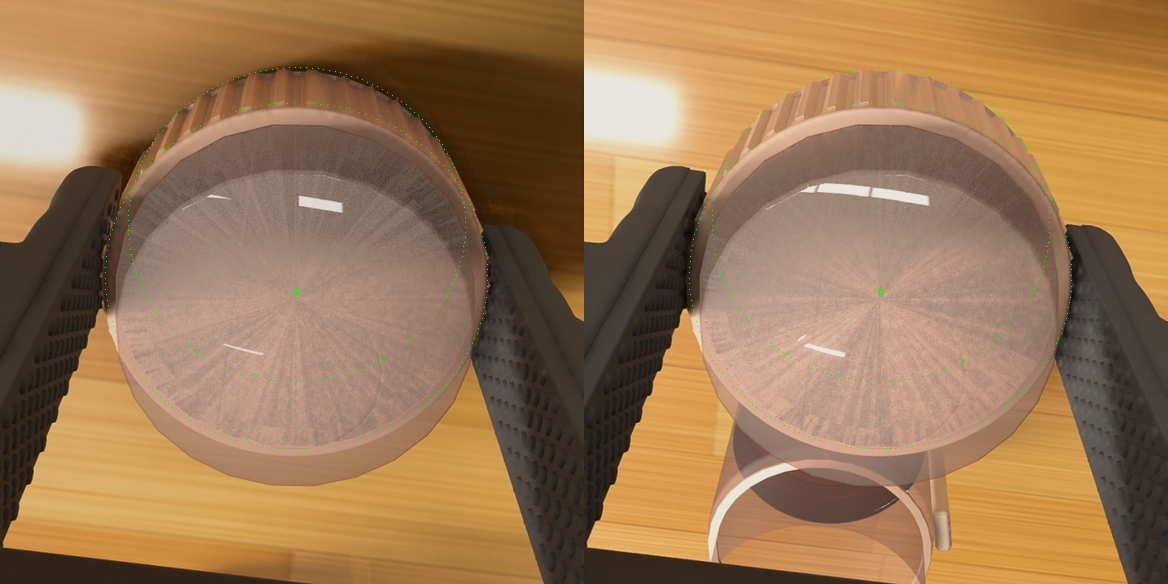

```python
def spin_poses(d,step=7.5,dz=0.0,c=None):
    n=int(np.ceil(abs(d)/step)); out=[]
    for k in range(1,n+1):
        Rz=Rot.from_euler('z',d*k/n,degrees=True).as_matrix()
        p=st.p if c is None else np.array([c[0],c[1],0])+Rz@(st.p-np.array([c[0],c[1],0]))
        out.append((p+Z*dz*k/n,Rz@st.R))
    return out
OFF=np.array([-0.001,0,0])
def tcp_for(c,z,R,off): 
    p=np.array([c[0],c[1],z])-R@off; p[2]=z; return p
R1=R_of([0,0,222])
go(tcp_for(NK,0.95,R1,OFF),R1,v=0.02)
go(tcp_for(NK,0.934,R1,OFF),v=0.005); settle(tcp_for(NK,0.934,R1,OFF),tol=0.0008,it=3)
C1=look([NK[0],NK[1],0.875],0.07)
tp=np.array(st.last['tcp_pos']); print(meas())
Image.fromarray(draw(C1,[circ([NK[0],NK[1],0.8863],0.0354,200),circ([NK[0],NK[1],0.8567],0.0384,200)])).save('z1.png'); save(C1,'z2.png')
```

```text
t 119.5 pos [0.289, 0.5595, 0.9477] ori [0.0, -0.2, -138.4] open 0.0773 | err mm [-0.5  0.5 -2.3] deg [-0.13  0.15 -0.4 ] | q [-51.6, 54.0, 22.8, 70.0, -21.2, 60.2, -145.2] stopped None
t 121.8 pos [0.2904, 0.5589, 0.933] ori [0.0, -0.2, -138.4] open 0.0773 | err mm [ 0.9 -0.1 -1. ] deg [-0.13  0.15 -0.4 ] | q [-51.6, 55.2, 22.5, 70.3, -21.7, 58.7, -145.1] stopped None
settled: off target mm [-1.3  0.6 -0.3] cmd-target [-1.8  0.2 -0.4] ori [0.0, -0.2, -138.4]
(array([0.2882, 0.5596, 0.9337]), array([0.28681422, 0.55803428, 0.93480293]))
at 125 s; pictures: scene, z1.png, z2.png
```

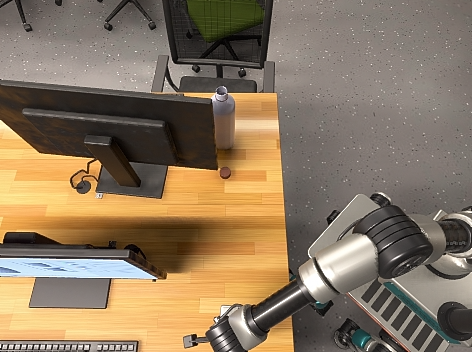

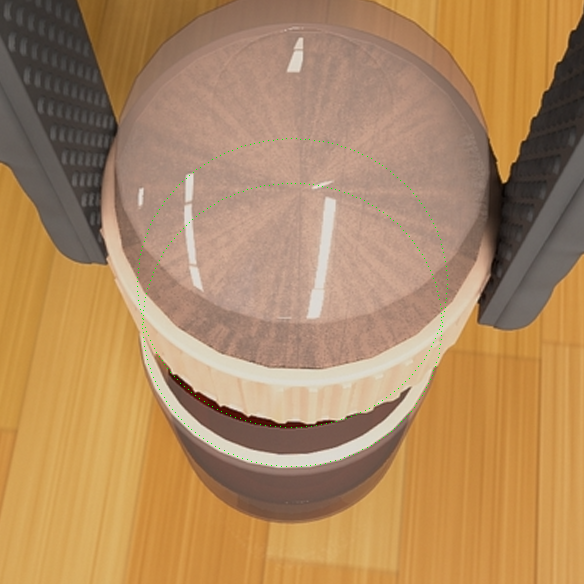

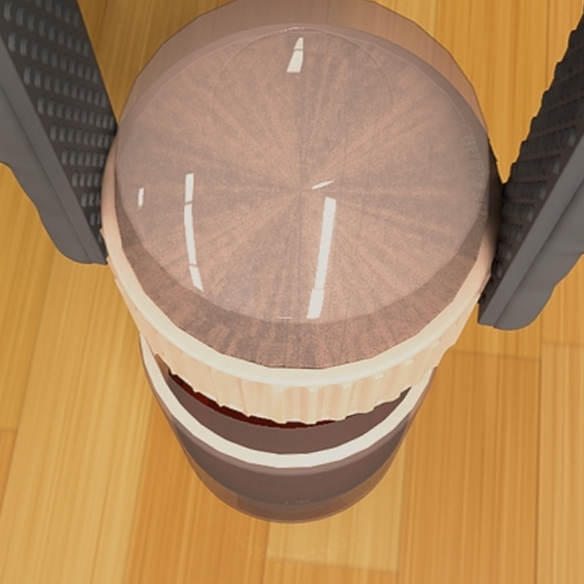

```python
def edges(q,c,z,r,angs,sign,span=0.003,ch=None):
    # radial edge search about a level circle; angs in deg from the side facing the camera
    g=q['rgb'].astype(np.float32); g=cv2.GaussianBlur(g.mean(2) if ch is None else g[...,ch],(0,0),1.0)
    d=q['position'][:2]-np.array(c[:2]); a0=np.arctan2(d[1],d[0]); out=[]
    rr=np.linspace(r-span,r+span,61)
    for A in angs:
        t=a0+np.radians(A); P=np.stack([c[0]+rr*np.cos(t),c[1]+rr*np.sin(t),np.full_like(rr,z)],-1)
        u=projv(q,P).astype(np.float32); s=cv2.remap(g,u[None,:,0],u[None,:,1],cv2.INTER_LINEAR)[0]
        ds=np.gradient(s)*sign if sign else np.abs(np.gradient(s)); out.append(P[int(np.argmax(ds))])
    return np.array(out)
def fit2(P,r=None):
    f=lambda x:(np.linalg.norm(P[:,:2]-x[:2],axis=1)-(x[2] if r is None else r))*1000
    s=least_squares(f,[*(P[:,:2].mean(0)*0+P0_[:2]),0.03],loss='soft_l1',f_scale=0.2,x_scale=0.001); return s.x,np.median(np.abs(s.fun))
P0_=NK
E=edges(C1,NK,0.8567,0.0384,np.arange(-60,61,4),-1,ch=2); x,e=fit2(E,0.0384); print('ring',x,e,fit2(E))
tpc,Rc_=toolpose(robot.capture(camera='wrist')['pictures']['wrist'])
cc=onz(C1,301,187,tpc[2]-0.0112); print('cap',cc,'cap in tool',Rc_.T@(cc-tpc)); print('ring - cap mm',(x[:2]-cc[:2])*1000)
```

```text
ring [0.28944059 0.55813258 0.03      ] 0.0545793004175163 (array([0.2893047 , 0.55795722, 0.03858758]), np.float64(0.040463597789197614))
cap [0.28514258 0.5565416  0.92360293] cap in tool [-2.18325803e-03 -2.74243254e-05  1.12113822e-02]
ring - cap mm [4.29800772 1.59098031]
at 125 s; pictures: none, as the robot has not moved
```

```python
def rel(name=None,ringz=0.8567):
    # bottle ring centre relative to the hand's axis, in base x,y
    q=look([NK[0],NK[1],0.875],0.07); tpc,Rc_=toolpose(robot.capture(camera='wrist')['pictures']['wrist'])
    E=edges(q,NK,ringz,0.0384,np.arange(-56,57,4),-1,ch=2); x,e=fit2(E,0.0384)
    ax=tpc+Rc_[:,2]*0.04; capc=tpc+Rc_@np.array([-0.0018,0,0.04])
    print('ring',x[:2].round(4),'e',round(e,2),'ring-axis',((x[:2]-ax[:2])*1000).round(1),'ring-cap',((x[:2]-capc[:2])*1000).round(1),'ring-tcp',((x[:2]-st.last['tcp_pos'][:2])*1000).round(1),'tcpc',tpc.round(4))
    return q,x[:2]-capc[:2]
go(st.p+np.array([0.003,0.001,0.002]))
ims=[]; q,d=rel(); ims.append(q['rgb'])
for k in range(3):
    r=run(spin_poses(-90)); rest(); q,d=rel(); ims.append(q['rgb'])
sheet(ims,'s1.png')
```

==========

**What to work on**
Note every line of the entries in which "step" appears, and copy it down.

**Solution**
def spin_poses(d,step=7.5,dz=0.0,c=None):
    n=int(np.ceil(abs(d)/step)); out=[]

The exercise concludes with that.